- Born: Abdul Aziz 14 January 1970 Serang, West Java (now Banten), Indonesia
- Died: 9 November 2008 (aged 38) Nusa Kambangan, Central Java, Indonesia
- Other names: Abdul Aziz; Qudama; Fatih; Abu Umar; Heri;
- Known for: Christmas Eve 2000 Indonesia bombings and 2002 Bali bombings
- Criminal status: Executed by firing squad
- Allegiance: Jemaah Islamiyah; al-Qaeda;
- Conviction: Carrying out an act of terrorism
- Criminal penalty: Death
- Accomplices: Huda bin Abdul Haq; Amrozi bin Nurhasyim;
- Date apprehended: 21 November 2002

Notes

= Imam Samudra =

Indonesian terrorist (1970–2008)

Imam Samudra (الإمام سامودرة, 14 January 1970 – 9 November 2008), also known as Abdul Aziz, Qudama/Kudama, Fatih/Fat, Abu Umar or Heri, was an Indonesian terrorist who was convicted and executed for his role in carrying out the Christmas Eve 2000 Indonesia bombings and 2002 Bali bombings. Samudra, together with Ali Ghufron (known as Muklas) and Amrozi bin Nurhasyim (known as Amrozi) were executed together for their part in coordinating and carrying out the Bali bombings.

==Early life==
Samudra was born as Abdul Aziz in Serang, Banten (then part of West Java province), he was raised by a single mother as one of 12 children. Samudra graduated from an Islamic school. He left home in 1990 and did not return for a decade, and then only for a few hours before disappearing again, according to his mother. He went to Malaysia and taught at a religious school in the south of the country in the early 1990s. Indonesian authorities say the school was run by the suspected leaders of the militant Jemaah Islamiyah group - Abu Bakar Ba'aysir, the group's spiritual leader, and Riduan Isamuddin, also known as Hambali.

==Bali bombings==
On 12 October 2002 two bombs exploded in the Kuta tourist area on Bali, Indonesia. One hit Paddy's Irish Bar, and the second exploded in a van outside the nearby Sari club. 202 people were killed.

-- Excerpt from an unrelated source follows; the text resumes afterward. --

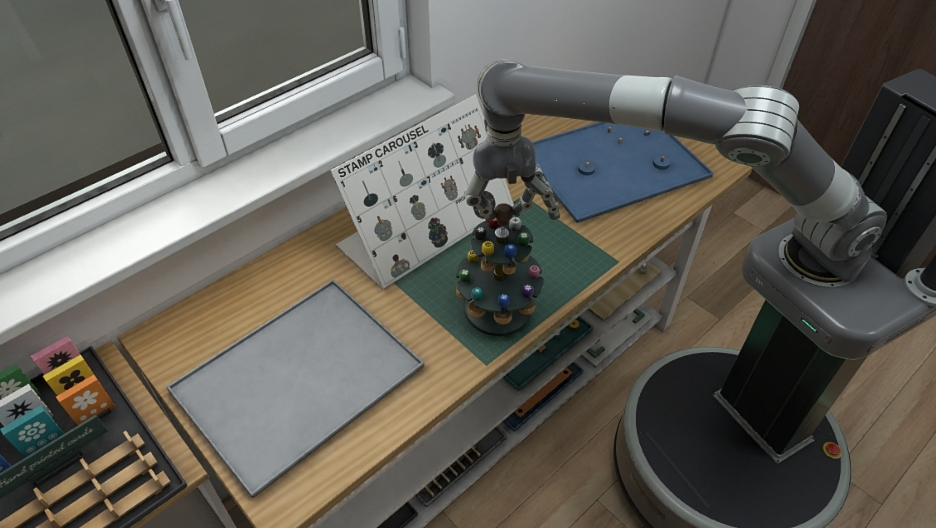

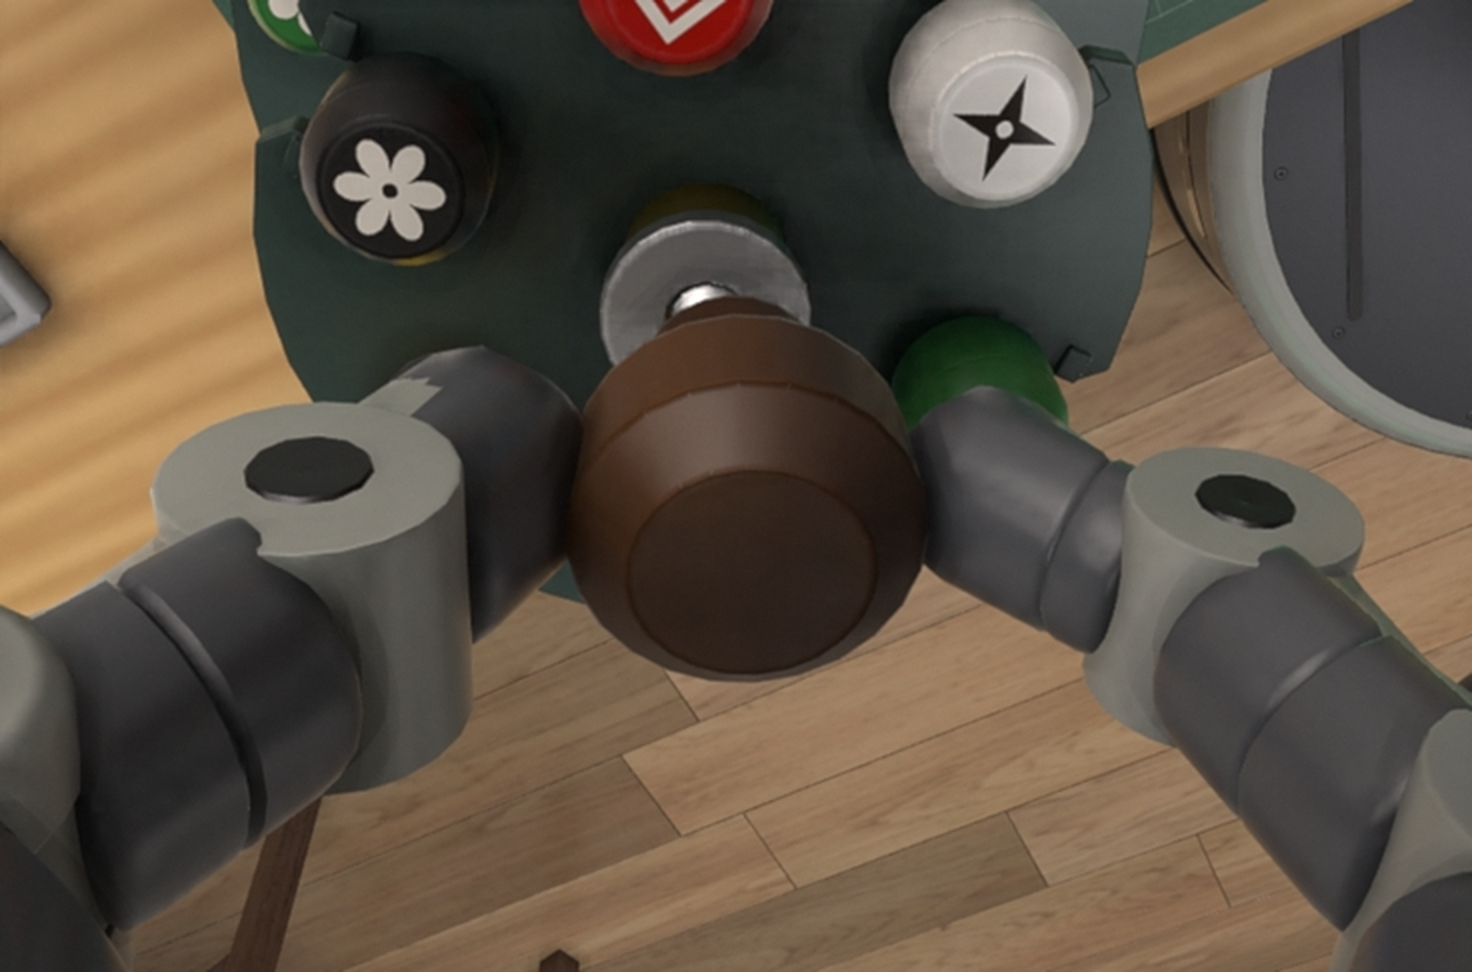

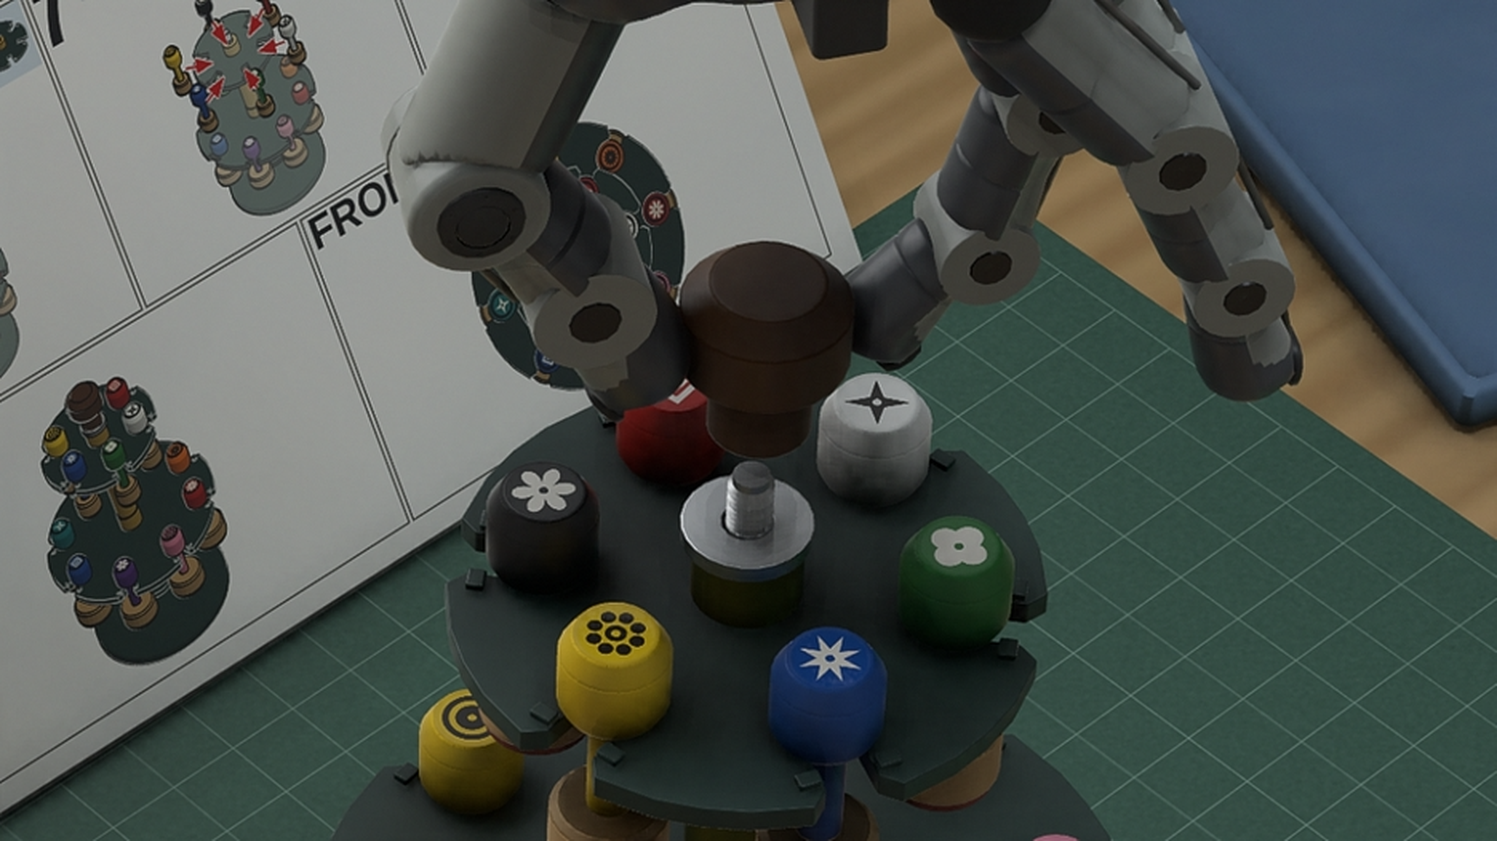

A third bomb exploded near Bali's US consulate, but no one was hurt. Arrested on 21 November 2002, Samudra was about to board a ferry for Sumatra. Police believe he was the planner or "field commander" of the Bali operation.

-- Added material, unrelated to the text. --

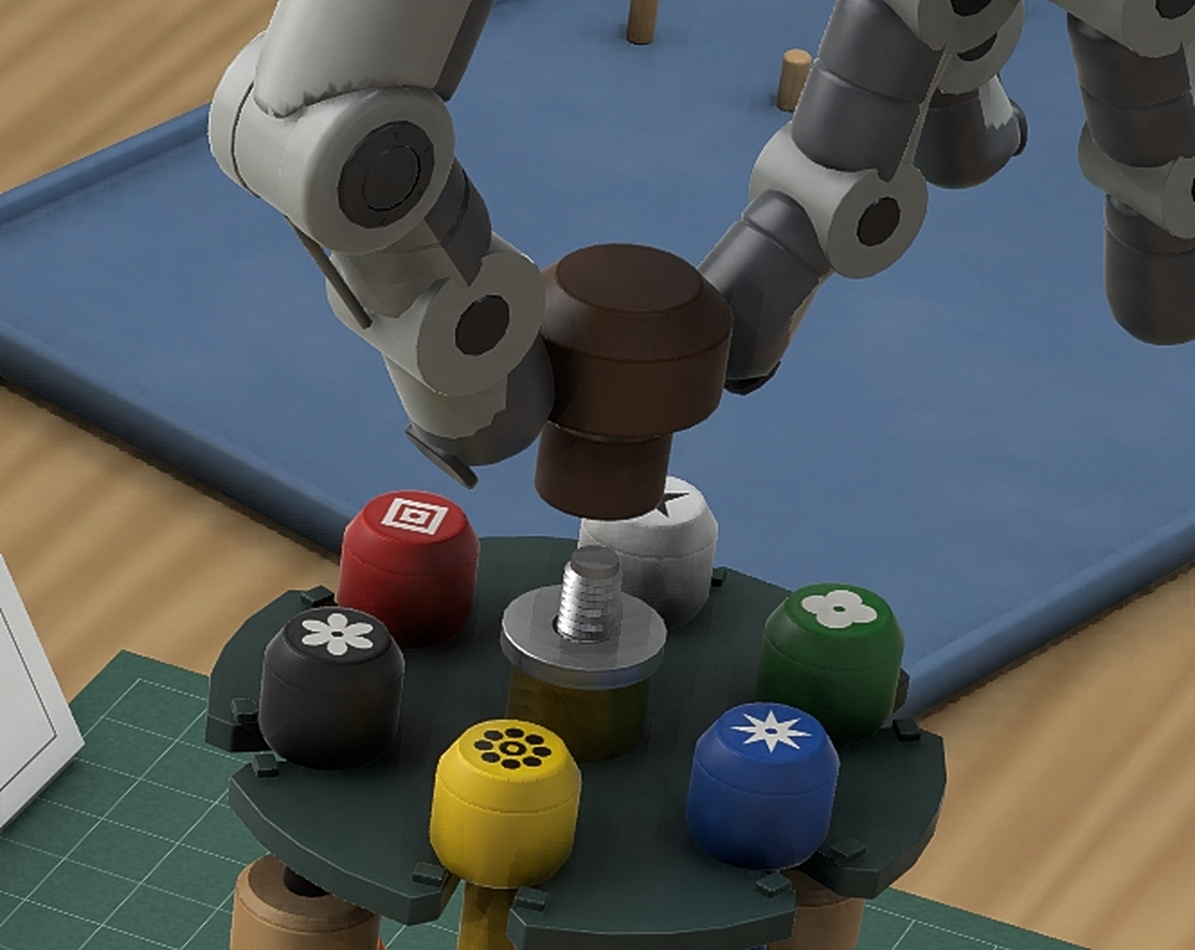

Explaining his motives for the bombing to documentarian Daniel Rudi Haryanto from prison, Samudra stated (translated into English by Haryanto):

Sometimes, Jews and Christians are more convinced by the Koran compared to Moslems themselves. They attack Islamic nations because they are afraid the words inside Koran would become reality. So, it's not about oil or nuclear issues at all... I am more convinced by the Koran rather than human analysis. So, it's a matter of aqidah (faith). Until judgment day comes there will never be peace. Unless Islam gets the victory.

===Trial===
Samudra went on trial on 2 June 2003 and testified on 16 July 2003:

...[the bombing was] justifiable [under Islamic teachings].... [to] avenge the killings of Muslims by the United States and its allies.
— Imam Samudra, during his trial, July 2003.

===Sentence and execution===
On 10 September 2003, he was found guilty for his role in the Bali bombing and sentenced to death. Originally incarcerated in Denpasar's Kerobokan Prison, he was moved to the high-security prison island of Nusakambangan. On 20 November he lodged an appeal against his sentence.

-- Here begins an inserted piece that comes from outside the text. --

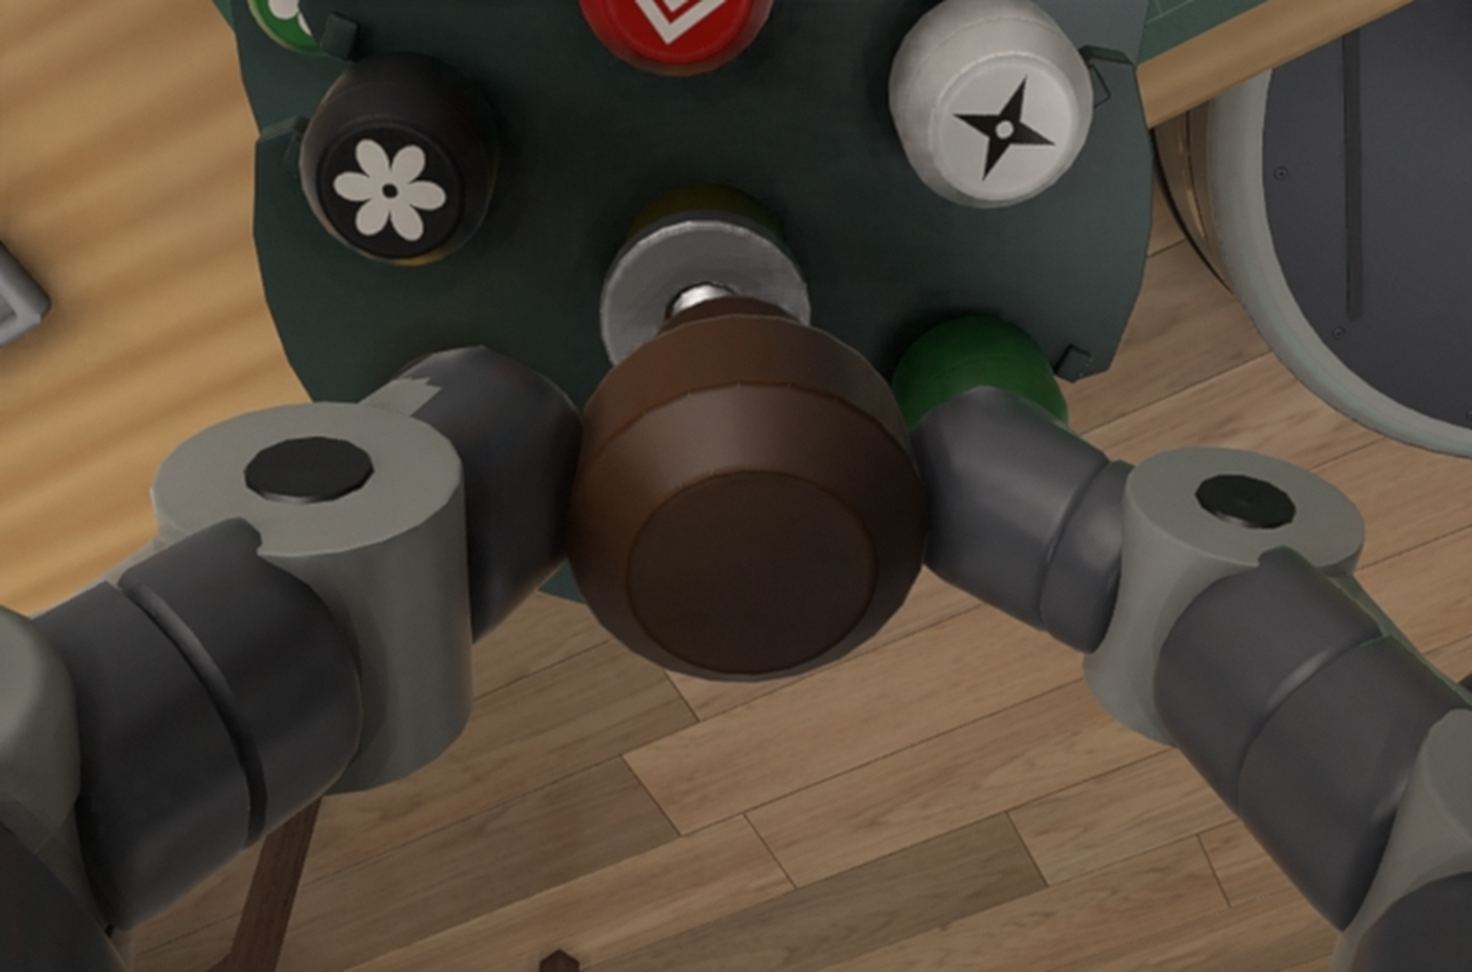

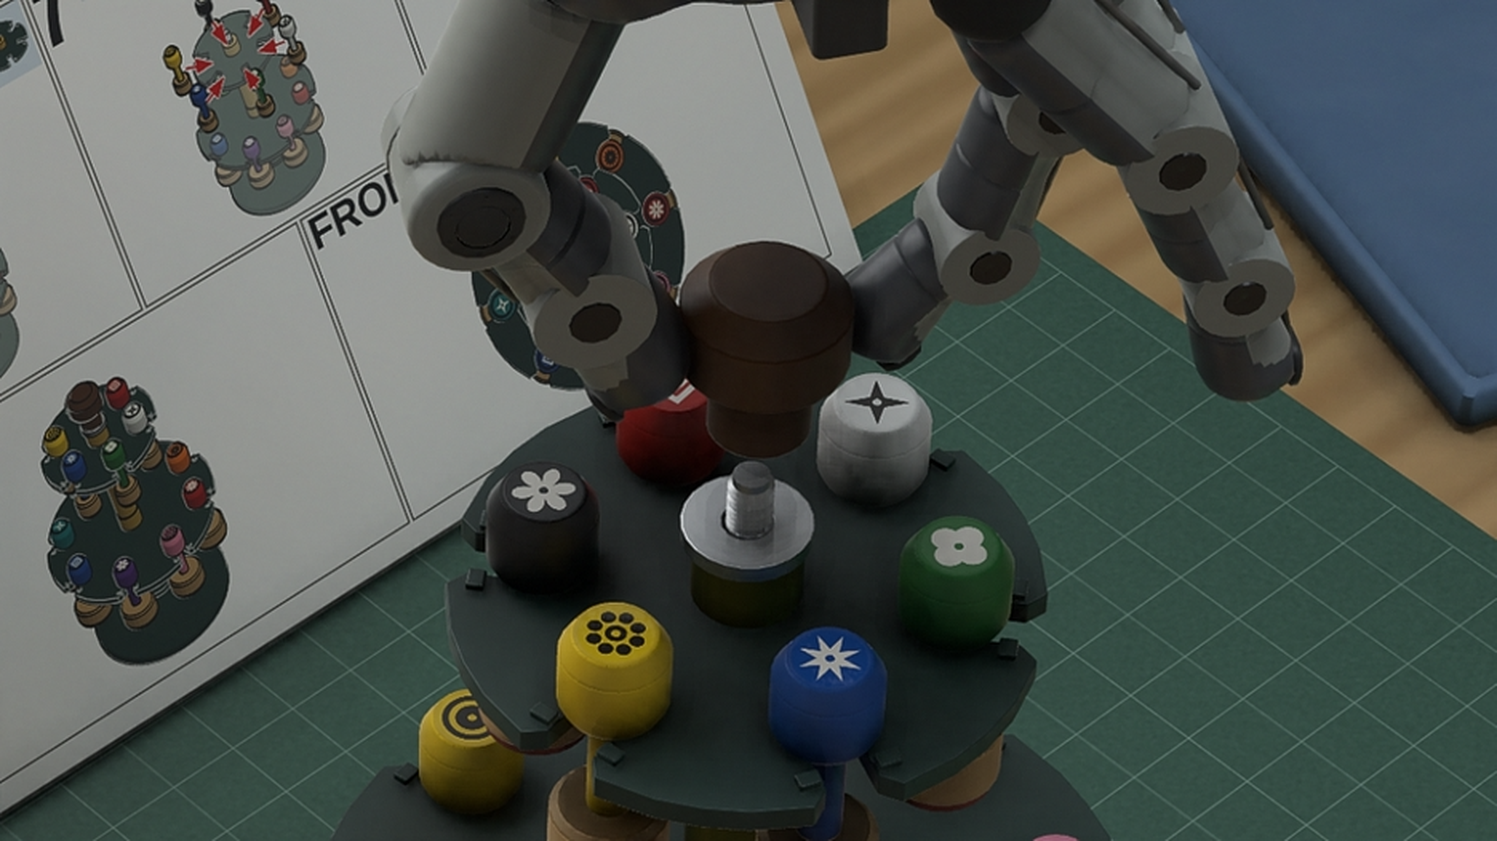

Together with the two other bombers who received death sentences, he launched a constitutional challenge against the use of firing squads. Samudra and the two other bombers preferred beheading, saying that it was a more Islamic form of execution. Despite an initial decision by Muklas, Amrozi and Imam Samudr to not seek a Presidential pardon, on 21 August 2006, Muklas and his co-conspirators authorised their lawyers to file a last appeal which was lodged on 7 December on the basis of retroactive legislation. On 25 September 2008, the Supreme Court of Indonesia rejected the final appeals of Imam Samudra and Mukhlas; having dismissed Amrozi's appeal earlier that month. In October 2008, he remained unrepentant and claimed revenge would be taken for his death. During the month, his final appeals were rejected and the Attorney General's office announced that he would be executed by firing squad in early November 2008.

According to a source in Indonesia's Attorney General Office, the execution was to be done before the end of Sunday, 9 November 2008. This was reportedly delayed from the original plan to allow a representative from the family to identify the body post-execution. However, no representative from Samudra's family were in attendance.

Samudra, along with Amrozi and Huda bin Abdul Haq were executed by firing squad at 00:15 on 9 November 2008.

==Published works==
From his cell, he wrote an autobiography titled I Fight Terrorists (Aku Melawan Teroris in Indonesian), where the "terrorists" are the Americans. It went on sale for USD3, on a run of 5,000 copies. In 2004, CNN described the book as a "bestseller in Indonesia".